You can also run it directly after installing optional dependencies:
```bash
python -m pip install torch transformers pillow
python compare_ocr_engines.py --engines pytesseract,chandra,lightonocr
```
To add another model or OCR library, add a class in `compare_ocr_engines.py` with:
- `key`: stable CLI/output identifier
- `display_name`: readable report name
- `prepare()`: one-time setup such as loading binaries, API clients, or model weights
- `recognize(sample, output_dir)`: per-sample OCR call that returns `OcrOutput`
Then register it in `build_engine_registry()`. The comparison pipeline automatically handles timing, metrics, summaries, and rankings for registered engines.
## Output
After the run, check:
- `artifacts/inputs/` for the generated `fake_ocr_hostile.png` and `fake_ocr_hostile.dcm`
- `artifacts/ocr/chandra/*/recognized.txt` for the OCR text Chandra produced
- `artifacts/ocr/comparison///recognized.txt` for comparison outputs written by engine adapters
- `artifacts/ocr/comparison///raw_response.json` for raw Ollama API responses
- `artifacts/ocr/comparison_summary.json` for machine-readable per-engine timing, text metrics, summaries, failures, and rankings
- `artifacts/ocr/comparison_report.txt` for the human-readable comparison and judgment
## Notes
- The DICOM file is synthetic and only meant to carry image pixels for this demo.

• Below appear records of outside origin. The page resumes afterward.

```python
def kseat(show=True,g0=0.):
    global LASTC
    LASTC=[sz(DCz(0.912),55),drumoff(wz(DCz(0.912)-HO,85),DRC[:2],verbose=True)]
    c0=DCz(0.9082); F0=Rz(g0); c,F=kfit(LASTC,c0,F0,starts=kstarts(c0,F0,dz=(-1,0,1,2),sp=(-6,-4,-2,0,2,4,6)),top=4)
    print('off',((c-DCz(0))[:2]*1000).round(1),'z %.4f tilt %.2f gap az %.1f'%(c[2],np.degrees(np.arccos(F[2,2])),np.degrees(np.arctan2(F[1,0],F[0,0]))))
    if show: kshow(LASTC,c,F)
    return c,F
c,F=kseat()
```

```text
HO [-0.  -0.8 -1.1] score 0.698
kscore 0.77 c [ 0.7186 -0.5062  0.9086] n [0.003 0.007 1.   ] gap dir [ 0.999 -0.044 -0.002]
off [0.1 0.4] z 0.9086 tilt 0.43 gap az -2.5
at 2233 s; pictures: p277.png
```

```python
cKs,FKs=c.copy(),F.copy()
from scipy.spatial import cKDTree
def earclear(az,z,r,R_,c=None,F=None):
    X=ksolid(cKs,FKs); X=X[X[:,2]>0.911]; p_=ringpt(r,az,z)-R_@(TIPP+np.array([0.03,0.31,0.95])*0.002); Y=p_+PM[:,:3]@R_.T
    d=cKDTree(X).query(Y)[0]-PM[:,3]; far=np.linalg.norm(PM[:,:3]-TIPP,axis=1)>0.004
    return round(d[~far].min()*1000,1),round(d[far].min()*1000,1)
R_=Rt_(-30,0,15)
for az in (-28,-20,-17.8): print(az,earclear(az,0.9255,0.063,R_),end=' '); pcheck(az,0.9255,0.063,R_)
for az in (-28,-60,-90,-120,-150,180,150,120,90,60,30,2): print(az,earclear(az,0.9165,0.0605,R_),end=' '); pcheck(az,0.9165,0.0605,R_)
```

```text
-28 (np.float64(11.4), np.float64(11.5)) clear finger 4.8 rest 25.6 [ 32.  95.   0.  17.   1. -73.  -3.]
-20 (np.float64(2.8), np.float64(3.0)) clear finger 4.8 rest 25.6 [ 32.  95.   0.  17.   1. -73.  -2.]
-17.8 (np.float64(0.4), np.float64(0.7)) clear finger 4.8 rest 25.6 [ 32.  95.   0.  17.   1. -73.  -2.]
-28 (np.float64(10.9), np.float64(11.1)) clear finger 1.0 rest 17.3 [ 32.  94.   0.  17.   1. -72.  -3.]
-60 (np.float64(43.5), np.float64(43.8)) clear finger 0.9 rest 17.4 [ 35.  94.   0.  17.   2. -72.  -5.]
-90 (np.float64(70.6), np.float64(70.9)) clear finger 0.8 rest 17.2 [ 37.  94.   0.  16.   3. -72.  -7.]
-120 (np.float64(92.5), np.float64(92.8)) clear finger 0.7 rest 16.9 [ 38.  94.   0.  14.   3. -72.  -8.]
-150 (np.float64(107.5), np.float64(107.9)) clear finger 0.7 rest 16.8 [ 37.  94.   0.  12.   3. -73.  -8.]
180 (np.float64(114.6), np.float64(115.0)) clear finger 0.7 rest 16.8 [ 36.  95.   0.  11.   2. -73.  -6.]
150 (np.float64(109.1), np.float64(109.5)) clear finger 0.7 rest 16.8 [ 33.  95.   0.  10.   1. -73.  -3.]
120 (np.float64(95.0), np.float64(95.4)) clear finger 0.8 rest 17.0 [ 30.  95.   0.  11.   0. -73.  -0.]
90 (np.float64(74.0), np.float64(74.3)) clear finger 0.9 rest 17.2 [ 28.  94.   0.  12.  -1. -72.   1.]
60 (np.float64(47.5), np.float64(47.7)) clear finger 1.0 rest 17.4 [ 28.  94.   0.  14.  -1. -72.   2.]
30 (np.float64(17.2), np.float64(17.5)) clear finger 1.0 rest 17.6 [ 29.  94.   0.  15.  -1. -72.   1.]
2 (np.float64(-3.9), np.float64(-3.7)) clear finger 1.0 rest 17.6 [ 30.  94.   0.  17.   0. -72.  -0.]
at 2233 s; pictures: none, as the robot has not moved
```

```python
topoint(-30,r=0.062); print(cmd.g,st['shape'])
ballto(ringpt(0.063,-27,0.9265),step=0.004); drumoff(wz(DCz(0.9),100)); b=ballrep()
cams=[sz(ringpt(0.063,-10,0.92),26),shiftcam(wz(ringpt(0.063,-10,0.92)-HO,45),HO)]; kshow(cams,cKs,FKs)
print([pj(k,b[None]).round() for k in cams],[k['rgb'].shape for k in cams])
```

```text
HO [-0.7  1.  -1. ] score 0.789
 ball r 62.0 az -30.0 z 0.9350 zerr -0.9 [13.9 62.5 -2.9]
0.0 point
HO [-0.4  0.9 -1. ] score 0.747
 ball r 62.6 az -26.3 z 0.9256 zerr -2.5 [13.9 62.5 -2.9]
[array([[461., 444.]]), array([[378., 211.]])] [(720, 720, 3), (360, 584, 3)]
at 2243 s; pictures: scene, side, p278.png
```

- The OCR step uses `chandra --method hf`, so the first run may download model weights and can take a while.
- The Ollama adapters require a running local Ollama server and locally available `gemma4:latest` and `gemma4:26b` models.
- The LightOnOCR adapter uses the Hugging Face `lightonai/LightOnOCR-1B-1025` model by default and may download large model weights on first use.
- The scripts assume `python3`, `venv`, a working `pip`, and the `tesseract` system binary are available on the Linux host.